How to turn Hiragana word to cute Kaomoji

How to turn Hiragana word to cute Kaomoji

Emoticon and smileys is big in the Internet world especially Japan. In Japanese emoticon is called Kaomoji (顔文字 or facemark), which means texts that formed a facial expression. Kaomoji can be used and seen especially on chat room, text messaging, e-mail etc. Sometimes I am very impressed on the cuteness and wide range of Japanese emoticons.

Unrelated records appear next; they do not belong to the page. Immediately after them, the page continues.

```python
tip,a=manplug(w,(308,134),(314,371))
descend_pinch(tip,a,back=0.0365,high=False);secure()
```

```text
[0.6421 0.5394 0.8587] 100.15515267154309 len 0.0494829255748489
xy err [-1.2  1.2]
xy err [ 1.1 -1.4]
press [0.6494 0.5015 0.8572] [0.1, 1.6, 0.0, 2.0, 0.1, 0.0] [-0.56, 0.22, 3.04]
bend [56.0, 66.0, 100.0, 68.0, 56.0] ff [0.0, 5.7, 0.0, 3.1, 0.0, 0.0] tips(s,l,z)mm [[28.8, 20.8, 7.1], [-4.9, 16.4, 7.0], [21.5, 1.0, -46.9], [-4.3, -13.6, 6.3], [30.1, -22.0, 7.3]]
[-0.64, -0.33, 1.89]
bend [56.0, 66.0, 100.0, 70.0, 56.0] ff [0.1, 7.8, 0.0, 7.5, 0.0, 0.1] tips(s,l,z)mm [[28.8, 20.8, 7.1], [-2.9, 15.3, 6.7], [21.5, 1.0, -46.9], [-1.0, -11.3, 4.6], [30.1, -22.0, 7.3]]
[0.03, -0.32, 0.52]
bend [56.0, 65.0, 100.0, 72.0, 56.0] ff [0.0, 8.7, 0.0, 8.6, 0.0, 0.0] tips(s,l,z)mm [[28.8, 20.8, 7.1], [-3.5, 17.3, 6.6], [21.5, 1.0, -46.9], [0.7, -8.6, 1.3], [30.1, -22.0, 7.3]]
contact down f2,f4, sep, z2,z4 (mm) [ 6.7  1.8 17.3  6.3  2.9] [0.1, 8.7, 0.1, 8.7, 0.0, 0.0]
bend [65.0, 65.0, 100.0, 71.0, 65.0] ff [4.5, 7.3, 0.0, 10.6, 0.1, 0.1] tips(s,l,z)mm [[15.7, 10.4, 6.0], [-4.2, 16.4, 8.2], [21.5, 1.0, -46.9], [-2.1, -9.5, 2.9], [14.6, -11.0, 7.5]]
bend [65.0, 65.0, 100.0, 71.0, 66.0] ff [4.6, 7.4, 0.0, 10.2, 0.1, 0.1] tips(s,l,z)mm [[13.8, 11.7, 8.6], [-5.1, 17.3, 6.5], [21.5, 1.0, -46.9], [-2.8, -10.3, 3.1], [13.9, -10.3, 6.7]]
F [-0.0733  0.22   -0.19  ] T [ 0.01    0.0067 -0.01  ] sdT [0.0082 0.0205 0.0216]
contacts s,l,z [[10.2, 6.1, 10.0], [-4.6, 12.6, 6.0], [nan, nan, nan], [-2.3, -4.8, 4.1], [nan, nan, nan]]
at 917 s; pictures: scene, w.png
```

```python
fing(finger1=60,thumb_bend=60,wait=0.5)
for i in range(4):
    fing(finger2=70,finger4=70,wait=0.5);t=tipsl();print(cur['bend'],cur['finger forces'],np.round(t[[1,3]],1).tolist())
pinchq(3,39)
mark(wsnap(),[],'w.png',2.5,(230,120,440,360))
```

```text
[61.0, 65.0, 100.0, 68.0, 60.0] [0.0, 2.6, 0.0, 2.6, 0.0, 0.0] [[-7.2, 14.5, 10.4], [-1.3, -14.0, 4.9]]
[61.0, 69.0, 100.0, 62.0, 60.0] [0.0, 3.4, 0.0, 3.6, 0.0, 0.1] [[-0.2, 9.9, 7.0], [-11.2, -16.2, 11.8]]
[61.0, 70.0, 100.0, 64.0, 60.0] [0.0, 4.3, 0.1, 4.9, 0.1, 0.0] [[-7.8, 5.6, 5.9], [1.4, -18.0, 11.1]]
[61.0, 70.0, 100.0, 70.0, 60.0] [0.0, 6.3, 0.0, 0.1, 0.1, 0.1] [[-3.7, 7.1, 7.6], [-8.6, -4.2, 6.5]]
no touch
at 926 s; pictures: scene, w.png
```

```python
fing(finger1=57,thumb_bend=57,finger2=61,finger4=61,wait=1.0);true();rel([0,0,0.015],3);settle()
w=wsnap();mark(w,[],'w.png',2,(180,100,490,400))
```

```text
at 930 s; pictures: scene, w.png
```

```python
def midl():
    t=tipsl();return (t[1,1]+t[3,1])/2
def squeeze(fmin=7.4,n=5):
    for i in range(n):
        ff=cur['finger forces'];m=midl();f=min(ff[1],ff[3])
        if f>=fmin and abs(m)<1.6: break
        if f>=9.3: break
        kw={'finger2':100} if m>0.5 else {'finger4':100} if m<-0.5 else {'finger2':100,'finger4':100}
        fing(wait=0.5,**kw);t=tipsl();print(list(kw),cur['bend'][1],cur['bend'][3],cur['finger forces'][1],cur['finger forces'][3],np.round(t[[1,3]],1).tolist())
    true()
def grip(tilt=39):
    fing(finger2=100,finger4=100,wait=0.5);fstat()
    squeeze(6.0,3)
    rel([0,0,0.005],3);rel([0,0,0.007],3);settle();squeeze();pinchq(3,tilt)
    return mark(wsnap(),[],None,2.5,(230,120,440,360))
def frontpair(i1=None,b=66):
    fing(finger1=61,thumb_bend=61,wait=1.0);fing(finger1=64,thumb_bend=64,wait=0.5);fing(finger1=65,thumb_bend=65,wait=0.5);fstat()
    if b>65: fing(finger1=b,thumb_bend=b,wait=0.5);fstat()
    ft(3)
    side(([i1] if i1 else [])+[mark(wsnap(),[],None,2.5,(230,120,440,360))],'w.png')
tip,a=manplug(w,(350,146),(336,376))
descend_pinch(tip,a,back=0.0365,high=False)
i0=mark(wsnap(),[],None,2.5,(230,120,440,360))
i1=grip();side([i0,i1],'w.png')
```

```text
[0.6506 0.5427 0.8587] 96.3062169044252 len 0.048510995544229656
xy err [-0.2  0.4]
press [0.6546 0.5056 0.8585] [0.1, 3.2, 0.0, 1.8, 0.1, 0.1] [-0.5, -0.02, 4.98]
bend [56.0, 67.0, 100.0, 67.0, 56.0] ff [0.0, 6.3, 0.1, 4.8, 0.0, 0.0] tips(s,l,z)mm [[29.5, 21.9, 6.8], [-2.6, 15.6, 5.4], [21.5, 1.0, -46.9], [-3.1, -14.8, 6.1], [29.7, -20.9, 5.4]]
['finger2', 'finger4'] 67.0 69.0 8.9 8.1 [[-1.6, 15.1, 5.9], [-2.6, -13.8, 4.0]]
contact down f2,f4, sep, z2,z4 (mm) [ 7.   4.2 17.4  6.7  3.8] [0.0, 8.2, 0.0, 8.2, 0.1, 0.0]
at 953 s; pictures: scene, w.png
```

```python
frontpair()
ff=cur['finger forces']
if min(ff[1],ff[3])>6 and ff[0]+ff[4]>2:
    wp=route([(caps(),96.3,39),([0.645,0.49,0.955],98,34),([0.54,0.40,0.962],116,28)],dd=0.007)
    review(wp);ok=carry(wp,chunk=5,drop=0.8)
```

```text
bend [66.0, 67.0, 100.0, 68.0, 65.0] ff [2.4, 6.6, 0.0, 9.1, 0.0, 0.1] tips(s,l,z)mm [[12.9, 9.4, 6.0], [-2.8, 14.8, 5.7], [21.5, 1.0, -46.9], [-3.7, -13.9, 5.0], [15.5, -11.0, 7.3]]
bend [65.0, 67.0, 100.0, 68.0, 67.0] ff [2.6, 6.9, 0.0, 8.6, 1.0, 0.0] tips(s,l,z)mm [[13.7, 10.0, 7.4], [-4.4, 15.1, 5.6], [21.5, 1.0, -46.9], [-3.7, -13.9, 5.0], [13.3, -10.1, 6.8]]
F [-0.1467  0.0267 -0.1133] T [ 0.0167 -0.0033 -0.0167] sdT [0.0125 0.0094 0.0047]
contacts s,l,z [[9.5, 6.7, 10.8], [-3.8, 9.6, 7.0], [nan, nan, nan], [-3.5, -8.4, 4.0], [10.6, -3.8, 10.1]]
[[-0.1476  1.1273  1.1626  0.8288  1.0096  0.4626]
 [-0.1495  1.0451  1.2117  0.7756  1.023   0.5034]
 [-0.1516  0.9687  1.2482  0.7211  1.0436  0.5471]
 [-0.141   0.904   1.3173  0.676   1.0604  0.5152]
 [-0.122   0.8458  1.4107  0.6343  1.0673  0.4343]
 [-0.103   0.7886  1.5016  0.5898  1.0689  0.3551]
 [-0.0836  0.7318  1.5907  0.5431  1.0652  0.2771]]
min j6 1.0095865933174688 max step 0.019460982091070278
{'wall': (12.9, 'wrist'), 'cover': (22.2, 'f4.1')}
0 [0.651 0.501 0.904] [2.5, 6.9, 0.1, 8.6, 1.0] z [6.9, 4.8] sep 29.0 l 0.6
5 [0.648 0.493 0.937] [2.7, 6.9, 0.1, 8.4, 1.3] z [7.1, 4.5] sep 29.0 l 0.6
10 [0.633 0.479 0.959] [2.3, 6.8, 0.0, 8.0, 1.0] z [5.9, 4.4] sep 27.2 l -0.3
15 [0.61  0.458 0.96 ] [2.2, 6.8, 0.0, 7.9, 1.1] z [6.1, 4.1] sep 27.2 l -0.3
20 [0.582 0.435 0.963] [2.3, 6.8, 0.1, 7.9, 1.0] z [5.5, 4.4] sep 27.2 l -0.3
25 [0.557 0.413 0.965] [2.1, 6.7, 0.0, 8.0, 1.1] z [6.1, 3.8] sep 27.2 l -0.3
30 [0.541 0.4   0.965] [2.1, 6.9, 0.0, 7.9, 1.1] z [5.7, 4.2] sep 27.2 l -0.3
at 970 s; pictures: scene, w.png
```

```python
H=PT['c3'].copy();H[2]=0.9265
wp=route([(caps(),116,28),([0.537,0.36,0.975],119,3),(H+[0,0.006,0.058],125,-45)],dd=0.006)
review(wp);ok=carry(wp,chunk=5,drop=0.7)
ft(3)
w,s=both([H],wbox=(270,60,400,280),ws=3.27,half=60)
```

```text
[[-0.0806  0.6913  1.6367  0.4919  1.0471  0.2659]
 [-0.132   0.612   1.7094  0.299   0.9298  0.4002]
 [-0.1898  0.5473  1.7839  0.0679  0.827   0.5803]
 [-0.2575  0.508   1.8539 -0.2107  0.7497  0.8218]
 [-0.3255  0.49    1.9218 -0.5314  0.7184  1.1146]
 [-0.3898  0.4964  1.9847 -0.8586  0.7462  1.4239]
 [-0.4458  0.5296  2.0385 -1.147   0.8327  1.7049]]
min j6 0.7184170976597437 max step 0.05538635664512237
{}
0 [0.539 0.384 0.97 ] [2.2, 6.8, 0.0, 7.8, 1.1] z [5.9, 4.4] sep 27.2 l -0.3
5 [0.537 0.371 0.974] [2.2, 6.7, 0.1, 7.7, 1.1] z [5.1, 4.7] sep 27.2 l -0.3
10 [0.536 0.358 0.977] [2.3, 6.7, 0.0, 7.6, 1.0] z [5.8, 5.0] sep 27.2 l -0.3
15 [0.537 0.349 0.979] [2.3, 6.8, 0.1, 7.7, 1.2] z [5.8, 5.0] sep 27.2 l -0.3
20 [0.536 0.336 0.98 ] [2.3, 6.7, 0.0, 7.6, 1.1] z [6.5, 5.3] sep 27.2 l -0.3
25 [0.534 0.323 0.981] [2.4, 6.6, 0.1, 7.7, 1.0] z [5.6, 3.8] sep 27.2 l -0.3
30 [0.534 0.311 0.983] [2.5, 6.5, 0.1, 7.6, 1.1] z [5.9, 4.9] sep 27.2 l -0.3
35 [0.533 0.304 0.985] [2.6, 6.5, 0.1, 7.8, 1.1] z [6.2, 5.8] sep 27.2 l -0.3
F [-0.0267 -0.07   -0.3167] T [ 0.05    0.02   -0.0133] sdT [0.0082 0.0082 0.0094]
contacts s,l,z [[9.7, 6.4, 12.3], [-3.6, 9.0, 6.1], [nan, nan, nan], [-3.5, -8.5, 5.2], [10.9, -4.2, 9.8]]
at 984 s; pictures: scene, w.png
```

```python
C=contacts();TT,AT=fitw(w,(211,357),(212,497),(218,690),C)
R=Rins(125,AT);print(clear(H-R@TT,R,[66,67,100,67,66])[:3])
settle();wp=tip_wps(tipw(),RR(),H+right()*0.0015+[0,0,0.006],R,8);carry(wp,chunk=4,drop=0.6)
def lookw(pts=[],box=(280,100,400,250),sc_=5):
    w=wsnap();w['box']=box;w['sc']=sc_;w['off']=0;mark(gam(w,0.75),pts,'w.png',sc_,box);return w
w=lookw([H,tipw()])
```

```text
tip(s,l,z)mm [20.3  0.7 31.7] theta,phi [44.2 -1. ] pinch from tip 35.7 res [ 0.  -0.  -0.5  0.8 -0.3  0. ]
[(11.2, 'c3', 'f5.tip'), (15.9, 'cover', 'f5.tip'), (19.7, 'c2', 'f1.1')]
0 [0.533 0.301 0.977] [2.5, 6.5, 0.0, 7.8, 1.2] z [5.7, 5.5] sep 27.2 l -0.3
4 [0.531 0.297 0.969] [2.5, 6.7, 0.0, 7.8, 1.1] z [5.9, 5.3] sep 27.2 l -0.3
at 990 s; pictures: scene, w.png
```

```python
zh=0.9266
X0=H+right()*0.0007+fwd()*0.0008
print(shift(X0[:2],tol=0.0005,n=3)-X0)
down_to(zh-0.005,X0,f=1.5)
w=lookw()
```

The reason of Japanese Kaomoji can be so playful is because they are using 2-byte character, allowing more varieties on the look of facemark. For example, a Japanese “happy” kaomoji could have more than 30 kinds of varieties. Japanese facemark is cute but certainly it’s hard to type it out. However I found a way to turn Hiragana words to cute Kaomoji easily by using Japanese IME keyboard.

Enable the Add Words and Entries

First you need to have Japanese character input. In this tutorial, I’m using Microsoft IME Standard 2002 version 8.1 in Windows XP (click here to download if you are not having it at this moment). Click “Show the language bar” to toggle the Japanese language bar. Then click on the small down facing triangle to bring out a menu, and select the “Add Words and Entries” where the icon is a pen with a notebook.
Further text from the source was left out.